The ‘nine meditations of the visualization of the impure’ (bujing guan jiuxiang 不淨觀
九想)—followed by a meditation on the skeleton emitting light—were also taught in the
1930s by the tantric master Nenghai 能海 (1886–1967), who integrated the meditation on
impurity into his handbook for basic meditation.31 I will delve into this particular case as
an example of the actual practice of the visualization of the impure in modern times. The
aśubha meditation is part of a series of visualizations within a sequential meditative path; it
is typically introduced by the ‘meditation on death’ (sixiang 死想) and is followed by the
‘meditation on the white bones’ (baigu xiang 白骨想). The meditation on death reads:
Visualize your body while it is cooling down and the vital energy is receding; the
body becomes rigid: it is a corpse now.
觀想自身,身冷氣絕,肢體僵直,現前便是一具死屍。 (Nenghai, 1946)
The nine meditations are listed as follows: 1. ‘Swelling’ (pang 膀); 2. ‘Tumefaction’

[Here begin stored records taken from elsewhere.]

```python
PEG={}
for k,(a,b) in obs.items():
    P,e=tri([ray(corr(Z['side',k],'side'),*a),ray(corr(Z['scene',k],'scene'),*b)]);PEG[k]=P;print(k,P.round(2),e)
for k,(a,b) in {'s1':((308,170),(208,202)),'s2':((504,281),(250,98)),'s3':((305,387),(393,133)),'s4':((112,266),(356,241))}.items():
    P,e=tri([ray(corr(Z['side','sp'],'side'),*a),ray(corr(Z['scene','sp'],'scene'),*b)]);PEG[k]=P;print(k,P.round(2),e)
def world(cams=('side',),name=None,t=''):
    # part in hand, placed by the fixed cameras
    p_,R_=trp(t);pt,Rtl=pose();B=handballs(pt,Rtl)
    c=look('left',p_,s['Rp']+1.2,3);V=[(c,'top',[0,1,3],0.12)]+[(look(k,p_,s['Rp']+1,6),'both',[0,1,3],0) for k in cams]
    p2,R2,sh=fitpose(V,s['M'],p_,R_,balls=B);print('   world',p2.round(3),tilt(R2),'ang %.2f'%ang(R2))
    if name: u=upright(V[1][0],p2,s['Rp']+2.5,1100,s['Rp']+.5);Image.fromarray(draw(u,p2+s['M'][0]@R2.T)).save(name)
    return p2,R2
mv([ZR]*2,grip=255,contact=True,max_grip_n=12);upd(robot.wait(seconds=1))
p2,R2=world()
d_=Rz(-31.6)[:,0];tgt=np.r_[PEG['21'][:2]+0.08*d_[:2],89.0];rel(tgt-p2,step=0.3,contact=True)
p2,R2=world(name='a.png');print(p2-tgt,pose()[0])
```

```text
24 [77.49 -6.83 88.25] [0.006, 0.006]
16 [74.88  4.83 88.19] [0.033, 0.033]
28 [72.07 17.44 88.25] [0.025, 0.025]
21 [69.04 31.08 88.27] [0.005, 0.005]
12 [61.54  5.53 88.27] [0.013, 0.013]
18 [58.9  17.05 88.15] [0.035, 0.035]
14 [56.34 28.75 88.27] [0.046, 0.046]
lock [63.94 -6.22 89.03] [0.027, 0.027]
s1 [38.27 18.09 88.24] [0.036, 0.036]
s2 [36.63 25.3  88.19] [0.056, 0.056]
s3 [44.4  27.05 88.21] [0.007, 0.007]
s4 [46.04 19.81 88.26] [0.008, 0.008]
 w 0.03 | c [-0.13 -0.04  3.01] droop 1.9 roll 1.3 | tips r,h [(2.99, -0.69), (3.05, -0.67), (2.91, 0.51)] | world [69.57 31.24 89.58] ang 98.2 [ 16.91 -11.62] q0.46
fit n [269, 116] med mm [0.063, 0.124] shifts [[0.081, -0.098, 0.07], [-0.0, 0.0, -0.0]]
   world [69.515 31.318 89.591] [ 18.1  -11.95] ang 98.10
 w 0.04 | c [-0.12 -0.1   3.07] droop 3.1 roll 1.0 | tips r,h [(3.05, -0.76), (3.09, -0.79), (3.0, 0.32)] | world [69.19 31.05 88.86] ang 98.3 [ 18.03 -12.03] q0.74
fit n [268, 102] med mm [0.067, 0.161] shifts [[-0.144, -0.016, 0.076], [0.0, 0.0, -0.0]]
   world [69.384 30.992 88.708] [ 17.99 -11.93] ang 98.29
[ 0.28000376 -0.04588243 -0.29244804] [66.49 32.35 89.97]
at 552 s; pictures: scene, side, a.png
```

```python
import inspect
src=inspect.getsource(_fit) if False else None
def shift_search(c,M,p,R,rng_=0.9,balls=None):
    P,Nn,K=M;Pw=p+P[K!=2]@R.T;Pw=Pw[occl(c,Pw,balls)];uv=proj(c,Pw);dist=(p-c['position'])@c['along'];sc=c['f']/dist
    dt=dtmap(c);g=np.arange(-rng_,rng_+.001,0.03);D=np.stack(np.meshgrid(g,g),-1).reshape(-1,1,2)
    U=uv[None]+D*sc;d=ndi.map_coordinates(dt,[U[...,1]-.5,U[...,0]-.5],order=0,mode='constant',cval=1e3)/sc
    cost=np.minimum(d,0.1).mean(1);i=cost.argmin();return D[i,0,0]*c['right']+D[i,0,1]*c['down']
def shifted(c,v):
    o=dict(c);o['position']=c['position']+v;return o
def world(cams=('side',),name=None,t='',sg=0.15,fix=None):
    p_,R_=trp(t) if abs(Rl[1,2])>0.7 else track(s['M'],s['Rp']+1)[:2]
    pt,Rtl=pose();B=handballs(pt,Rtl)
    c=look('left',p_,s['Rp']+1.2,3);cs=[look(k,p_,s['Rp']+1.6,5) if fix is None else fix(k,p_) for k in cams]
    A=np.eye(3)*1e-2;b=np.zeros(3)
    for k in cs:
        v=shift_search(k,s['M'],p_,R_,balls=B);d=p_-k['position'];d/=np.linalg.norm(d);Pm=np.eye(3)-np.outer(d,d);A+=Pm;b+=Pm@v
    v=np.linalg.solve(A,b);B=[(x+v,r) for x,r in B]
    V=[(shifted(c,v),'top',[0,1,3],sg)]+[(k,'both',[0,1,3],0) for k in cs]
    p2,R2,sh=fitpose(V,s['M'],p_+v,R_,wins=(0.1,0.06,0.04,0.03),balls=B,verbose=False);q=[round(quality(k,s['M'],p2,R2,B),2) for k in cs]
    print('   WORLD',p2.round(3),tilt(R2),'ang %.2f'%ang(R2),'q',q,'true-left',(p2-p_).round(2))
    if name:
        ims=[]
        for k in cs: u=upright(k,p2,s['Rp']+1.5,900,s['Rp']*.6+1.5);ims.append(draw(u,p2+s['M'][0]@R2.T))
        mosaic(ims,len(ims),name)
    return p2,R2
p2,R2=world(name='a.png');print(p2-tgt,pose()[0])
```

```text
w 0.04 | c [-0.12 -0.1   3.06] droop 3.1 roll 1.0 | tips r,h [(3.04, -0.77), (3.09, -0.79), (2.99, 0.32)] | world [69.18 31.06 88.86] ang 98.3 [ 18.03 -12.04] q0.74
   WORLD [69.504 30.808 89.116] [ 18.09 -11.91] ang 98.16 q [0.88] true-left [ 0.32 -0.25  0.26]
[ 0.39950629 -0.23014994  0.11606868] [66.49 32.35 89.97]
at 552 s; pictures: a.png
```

(zhang 脹); 3. ‘Blue [stains]’ (qing 青); 4. ‘Stasis of blood’ (yu 瘀); 5. ‘Decay’ (huai 壞); 6.
‘Spread of blood’ (xuetu 血塗); 7. ‘Pus’ (nong 膿); 8. ‘Decomposition’ (lan 爛); 9. ‘Maggots’
(qu 蛆). While this list does not perfectly match any of the extant canonical lists, the
explanation of the nine meditations closely follows the contents of the above quoted
texts.32 At the same time, by referring to the Chinese heroes Liu Bang 劉邦 (256–195 BCE)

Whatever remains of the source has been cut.